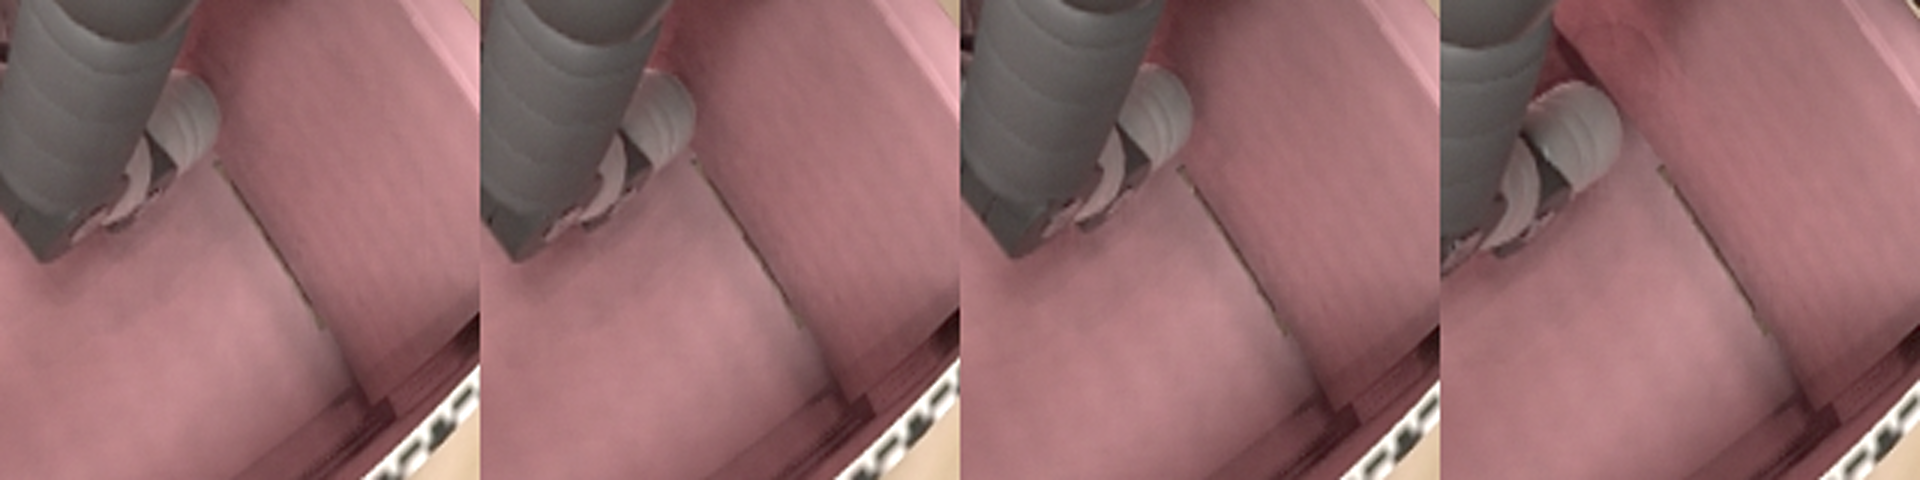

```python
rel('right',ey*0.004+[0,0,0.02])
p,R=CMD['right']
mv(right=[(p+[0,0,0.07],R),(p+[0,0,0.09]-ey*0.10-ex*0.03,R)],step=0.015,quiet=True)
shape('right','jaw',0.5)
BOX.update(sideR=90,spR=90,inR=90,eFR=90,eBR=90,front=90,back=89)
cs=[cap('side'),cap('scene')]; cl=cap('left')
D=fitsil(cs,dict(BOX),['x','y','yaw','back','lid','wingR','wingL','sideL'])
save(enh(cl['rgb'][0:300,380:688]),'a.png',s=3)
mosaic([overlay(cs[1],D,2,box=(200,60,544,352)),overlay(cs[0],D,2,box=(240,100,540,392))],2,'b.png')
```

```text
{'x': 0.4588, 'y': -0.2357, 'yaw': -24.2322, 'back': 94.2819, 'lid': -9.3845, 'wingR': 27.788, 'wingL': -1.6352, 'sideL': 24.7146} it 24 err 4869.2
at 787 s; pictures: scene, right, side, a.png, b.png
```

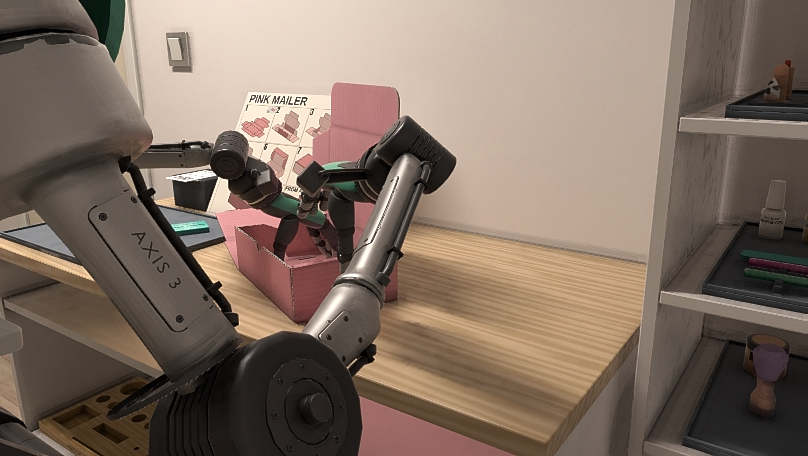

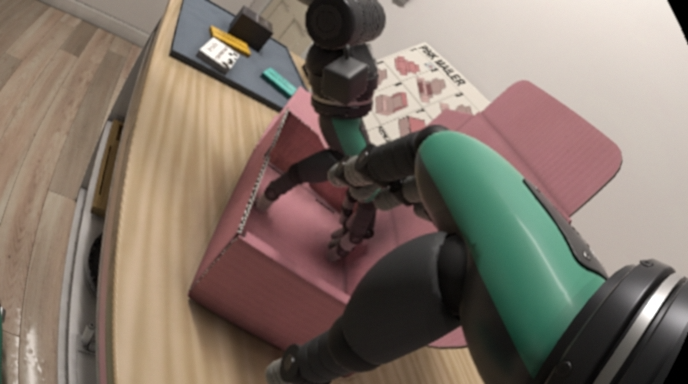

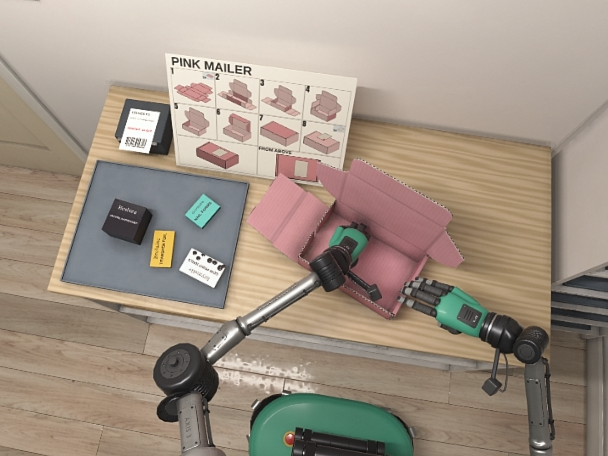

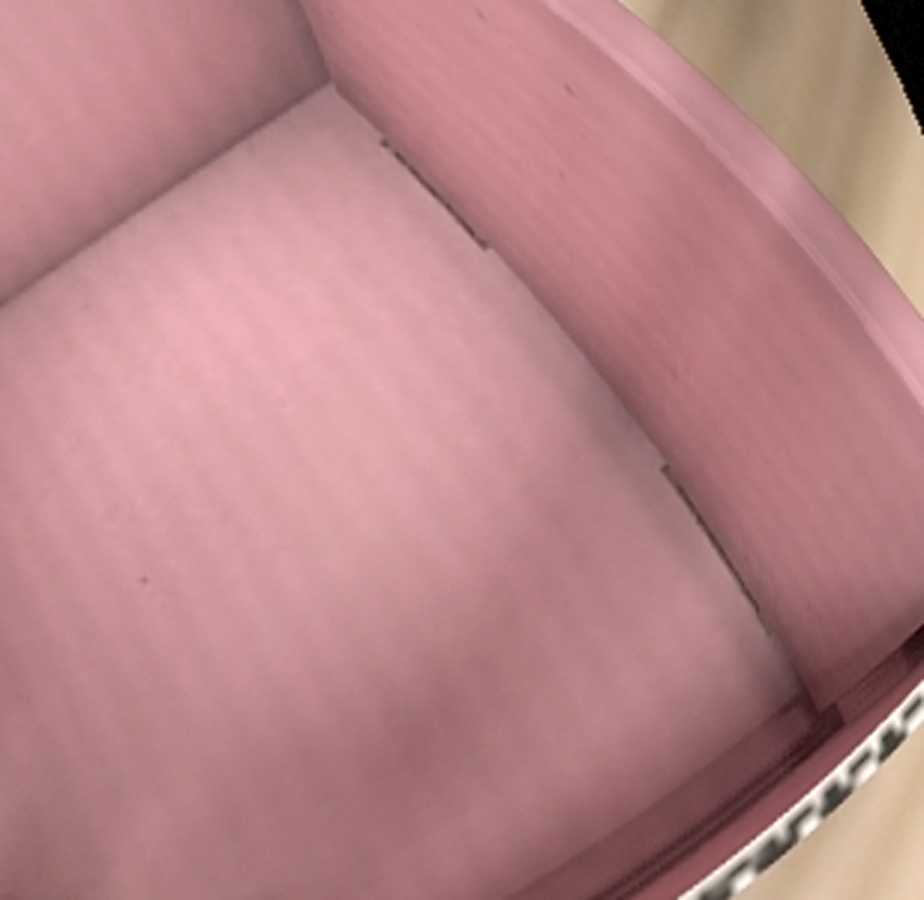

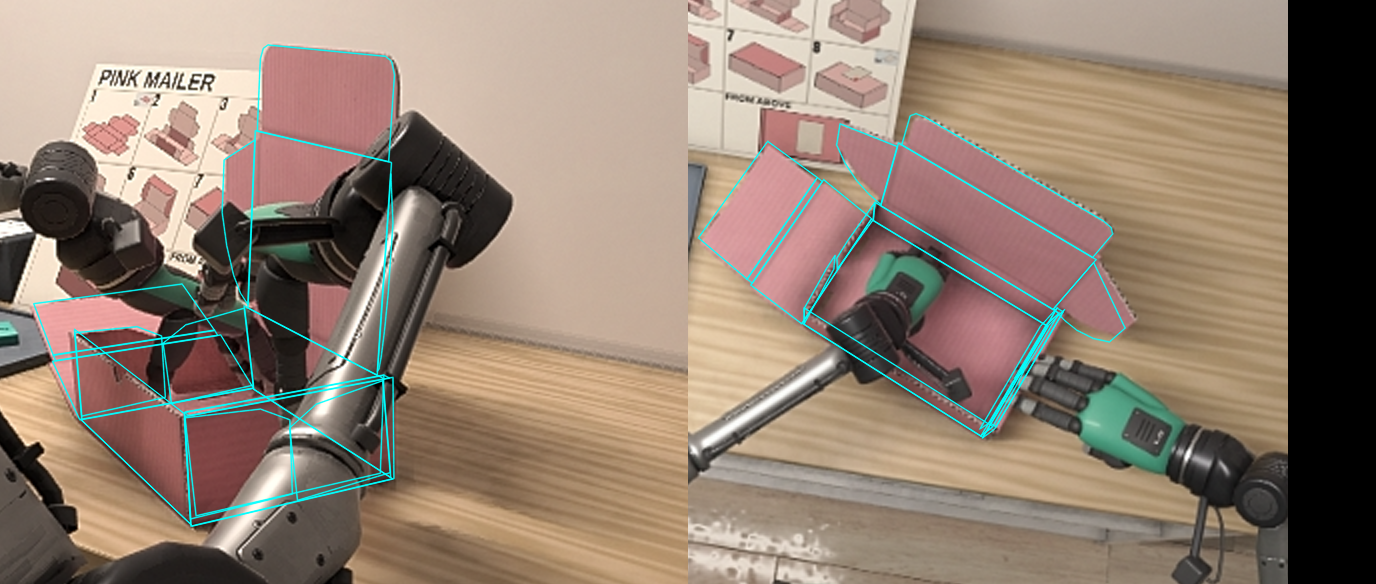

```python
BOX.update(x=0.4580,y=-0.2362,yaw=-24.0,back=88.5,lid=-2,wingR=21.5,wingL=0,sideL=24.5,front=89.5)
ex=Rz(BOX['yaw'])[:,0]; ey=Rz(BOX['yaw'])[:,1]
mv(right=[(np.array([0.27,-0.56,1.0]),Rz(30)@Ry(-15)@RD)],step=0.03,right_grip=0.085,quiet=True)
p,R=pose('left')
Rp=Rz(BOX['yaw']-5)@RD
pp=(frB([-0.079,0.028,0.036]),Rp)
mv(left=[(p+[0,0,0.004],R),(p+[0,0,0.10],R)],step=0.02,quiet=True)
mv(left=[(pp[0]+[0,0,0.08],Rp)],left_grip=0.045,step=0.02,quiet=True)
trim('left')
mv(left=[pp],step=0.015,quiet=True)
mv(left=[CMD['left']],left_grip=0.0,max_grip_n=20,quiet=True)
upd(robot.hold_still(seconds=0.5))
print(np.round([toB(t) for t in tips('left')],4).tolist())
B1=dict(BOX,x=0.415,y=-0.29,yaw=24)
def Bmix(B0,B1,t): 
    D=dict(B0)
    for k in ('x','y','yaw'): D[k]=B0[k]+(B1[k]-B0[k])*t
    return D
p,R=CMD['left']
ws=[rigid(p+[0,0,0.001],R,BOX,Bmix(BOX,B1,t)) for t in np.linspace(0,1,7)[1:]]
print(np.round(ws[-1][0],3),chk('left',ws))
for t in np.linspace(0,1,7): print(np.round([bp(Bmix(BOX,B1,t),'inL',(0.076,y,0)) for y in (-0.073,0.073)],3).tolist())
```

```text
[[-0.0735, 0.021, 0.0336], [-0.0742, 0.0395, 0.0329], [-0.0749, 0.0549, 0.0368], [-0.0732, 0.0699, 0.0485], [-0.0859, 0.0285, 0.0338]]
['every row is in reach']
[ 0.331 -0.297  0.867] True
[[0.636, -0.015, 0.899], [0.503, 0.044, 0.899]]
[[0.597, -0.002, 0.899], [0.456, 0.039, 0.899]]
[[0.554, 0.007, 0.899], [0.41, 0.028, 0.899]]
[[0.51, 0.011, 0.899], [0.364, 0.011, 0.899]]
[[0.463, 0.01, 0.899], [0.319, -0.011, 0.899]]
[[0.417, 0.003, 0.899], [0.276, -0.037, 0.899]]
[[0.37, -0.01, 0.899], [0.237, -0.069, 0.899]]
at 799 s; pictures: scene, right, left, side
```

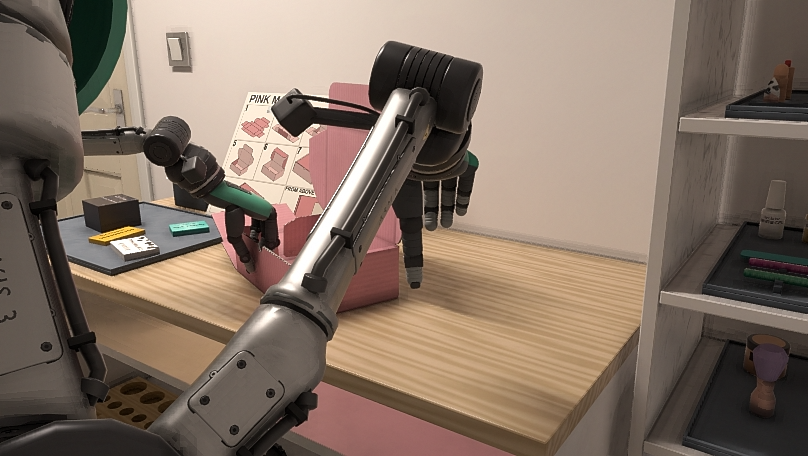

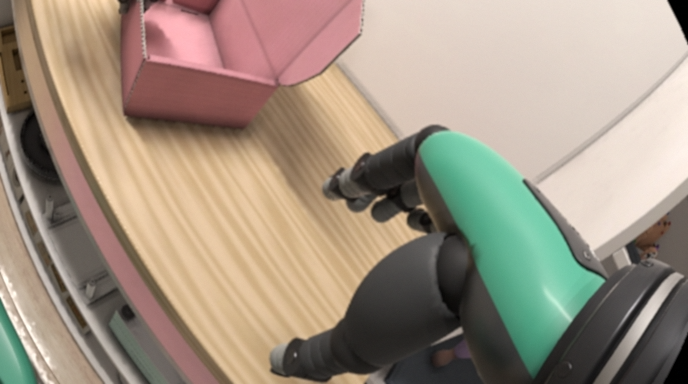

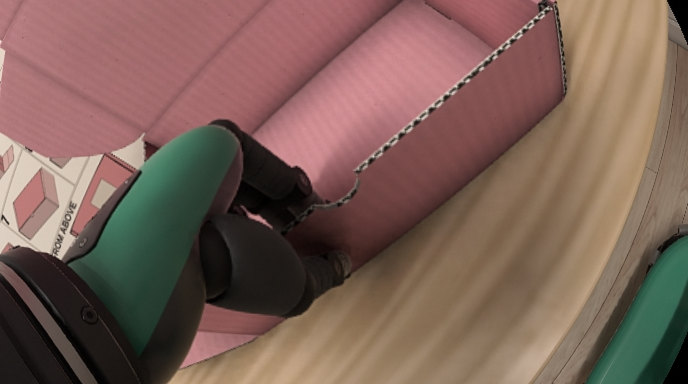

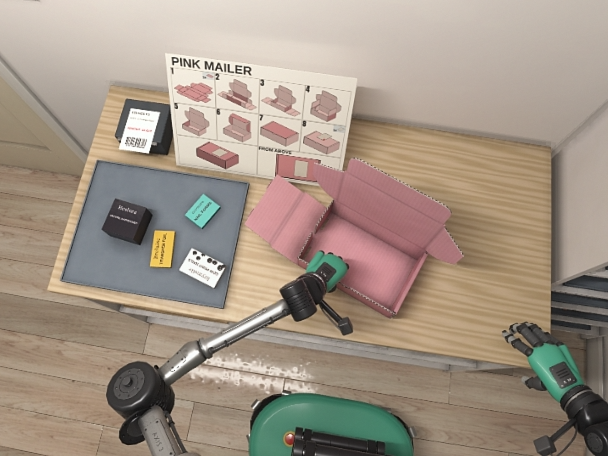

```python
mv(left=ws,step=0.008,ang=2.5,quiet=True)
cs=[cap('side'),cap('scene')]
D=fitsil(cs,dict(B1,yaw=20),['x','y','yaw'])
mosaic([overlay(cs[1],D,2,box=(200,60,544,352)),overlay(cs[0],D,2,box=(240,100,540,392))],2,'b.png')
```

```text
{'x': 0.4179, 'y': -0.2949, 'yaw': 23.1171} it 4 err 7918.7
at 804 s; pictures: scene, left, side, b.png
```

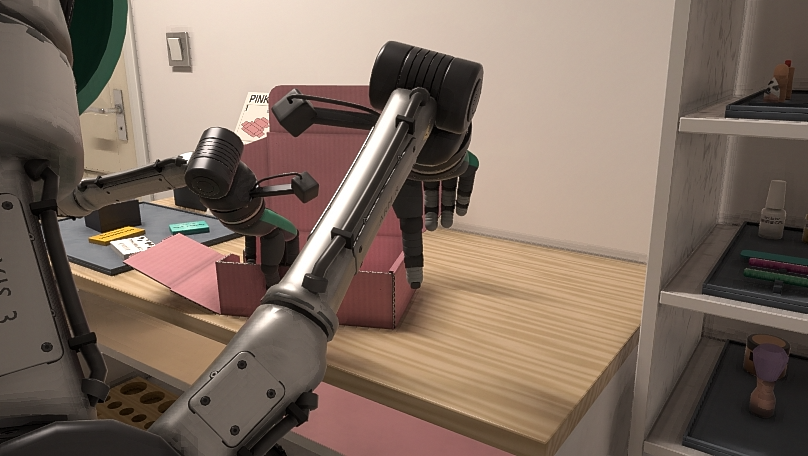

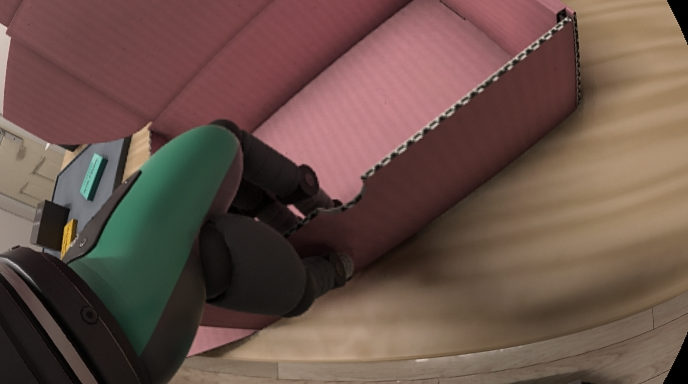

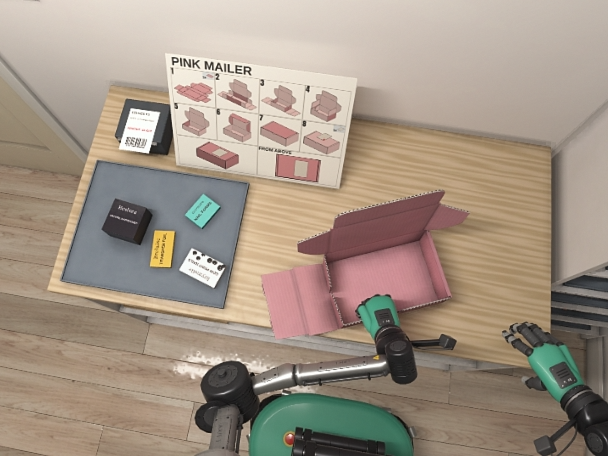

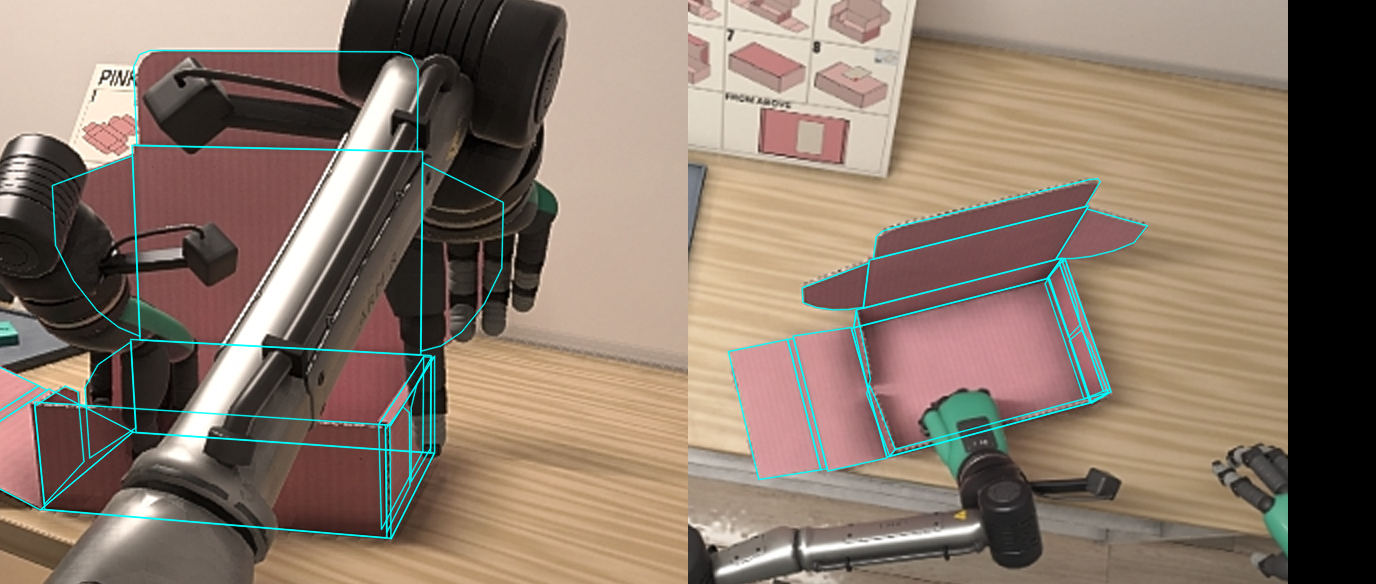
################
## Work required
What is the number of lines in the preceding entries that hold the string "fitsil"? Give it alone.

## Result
2